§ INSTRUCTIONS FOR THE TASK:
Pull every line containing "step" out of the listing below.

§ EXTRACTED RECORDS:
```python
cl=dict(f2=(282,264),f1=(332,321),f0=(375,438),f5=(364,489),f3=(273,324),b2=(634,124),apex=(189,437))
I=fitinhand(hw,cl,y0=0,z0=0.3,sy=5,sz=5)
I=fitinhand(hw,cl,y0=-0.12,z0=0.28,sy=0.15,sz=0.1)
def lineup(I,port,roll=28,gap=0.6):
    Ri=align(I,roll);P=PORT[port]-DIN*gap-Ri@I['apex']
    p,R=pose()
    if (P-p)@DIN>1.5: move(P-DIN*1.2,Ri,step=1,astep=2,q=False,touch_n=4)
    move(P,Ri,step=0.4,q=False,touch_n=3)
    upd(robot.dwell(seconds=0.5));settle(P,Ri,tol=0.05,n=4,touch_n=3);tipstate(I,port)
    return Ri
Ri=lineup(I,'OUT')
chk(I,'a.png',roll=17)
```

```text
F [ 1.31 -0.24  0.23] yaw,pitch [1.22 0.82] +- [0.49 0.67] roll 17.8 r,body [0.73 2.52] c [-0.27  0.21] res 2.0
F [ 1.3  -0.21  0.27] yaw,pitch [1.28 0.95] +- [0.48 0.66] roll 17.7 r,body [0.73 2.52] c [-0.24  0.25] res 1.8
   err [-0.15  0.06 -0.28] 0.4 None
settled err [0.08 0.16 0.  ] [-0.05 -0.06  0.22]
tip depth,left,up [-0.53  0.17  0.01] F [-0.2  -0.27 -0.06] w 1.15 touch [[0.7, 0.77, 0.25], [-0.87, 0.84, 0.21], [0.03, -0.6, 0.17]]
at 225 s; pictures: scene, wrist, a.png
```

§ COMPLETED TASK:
    if (P-p)@DIN>1.5: move(P-DIN*1.2,Ri,step=1,astep=2,q=False,touch_n=4)
    move(P,Ri,step=0.4,q=False,touch_n=3)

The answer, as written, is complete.